A ultrassonografia pélvica, e especialmente pela via transvaginal (USTV), é um exame propedêutico extensivamente utilizado em ginecologia e obstetrícia. Na gravidez é amplamente utilizada para analisar anatomia embrionária e fetal no primeiro trimestre(1) e para avaliar a biometria e morfologia do colo uterino nas gestações mais avançadas(2), mostrando-se ótimo preditor de parto prematuro(3). Não deixa dúvidas quanto ao benefício em avaliar as massas anexiais(4), incluindo endometriose profunda e seu comprometimento intestinal — comparável à ressonância magnética(5). É o exame propedêutico de imagem mais frequentemente utilizado como primeira linha de investigação nas pacientes com sangramento uterino anormal(6).

O sangramento uterino anormal constitui-se em uma das principais queixas no consultório do ginecologista em qualquer faixa de idade, podendo ser decorrente de anovulação, distúrbios relacionados à gravidez, alterações hormonais ou lesões de natureza benigna ou maligna. Sua etiologia pode variar desde causas anatômicas locais, doenças endócrinas, até outras doenças orgânicas ou fatores iatrogênicos. O foco principal na investigação diagnóstica dessas pacientes é descartar a possibilidade de carcinoma endometrial e identificar corretamente causas anatômicas locais, como pólipos e miomas uterinos, que possam necessitar de tratamento cirúrgico ou distúrbios funcionais que requeiram tratamento clínico(6).

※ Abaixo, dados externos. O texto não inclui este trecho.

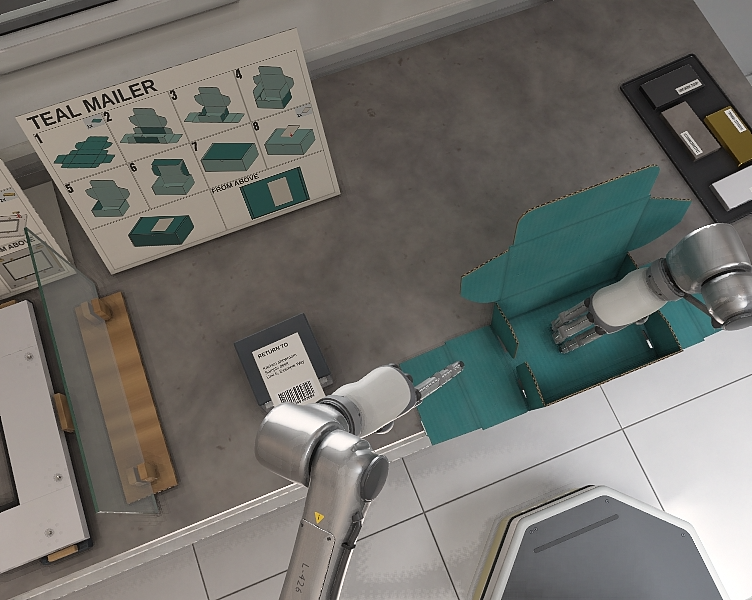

A histerossonografia (HSG) — instilação de solução salina estéril intrauterina por intermédio de cateter — foi inicialmente descrita por Nannini et al. em 1981(7). Outros autores também utilizaram líquidos como expansores da cavidade uterina, para permitir contraste ecográfico com as estruturas adjacentes, possibilitando melhor avaliação do endométrio(8—11). O uso da HSG possibilita a obtenção de melhores imagens em relação à USTV, fornecendo medida mais precisa da espessura endometrial, o que permite avaliar mais claramente a heterogeneidade ou a etiologia do espessamento, além de permitir a distinção entre anomalias focais e difusas(12).

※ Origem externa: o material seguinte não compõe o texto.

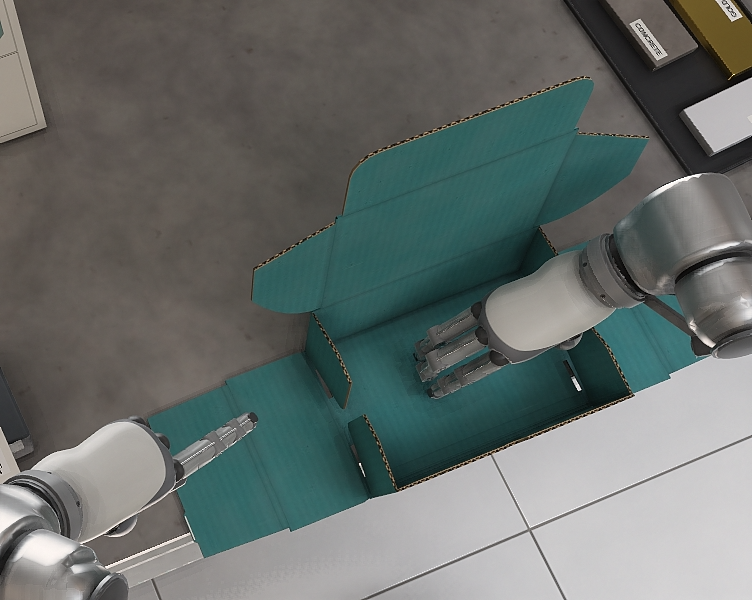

Este estudo teve como objetivo determinar o valor da HSG e da USTV na detecção de alterações endometriais em pacientes portadoras de sangramento uterino anormal e comparar as sensibilidades e as especificidades dos exames na detecção dessas doenças.


MATERIAIS E MÉTODOS

Trata-se de estudo de teste de diagnóstico, comparativo, transversal e observacional realizado no Setor de Ultrasssonografia da Maternidade-Escola Assis Chateaubriand da Universidade Federal do Ceará (UFC). Foram recrutadas 30 pacientes com idade variando de 29 a 71 anos, portadoras de sangramento uterino anormal (menorragia, metrorragia ou sangramento pós-menopausa sem uso de terapia hormonal). Vinte e uma (70%) delas encontravam-se na pré-menopausa e nove (30%), na pós-menopausa. Foram excluídas todas as pacientes grávidas e usuárias de anticoncepcionais. O projeto foi aprovado pelo Comitê de Ética em Pesquisa da UFC e desenvolvido no período de julho a dezembro de 2003.

Após a assinatura do termo de consentimento livre e esclarecido, todas as pacientes foram submetidas a anamnese e exame ginecológico como passos iniciais da propedêutica, bem como para diagnosticar e tratar processos infecciosos genitais. Realizou-se, a seguir, ultrassonografia pélvica e USTV, HSG e histeroscopia (HSC), nessa ordem.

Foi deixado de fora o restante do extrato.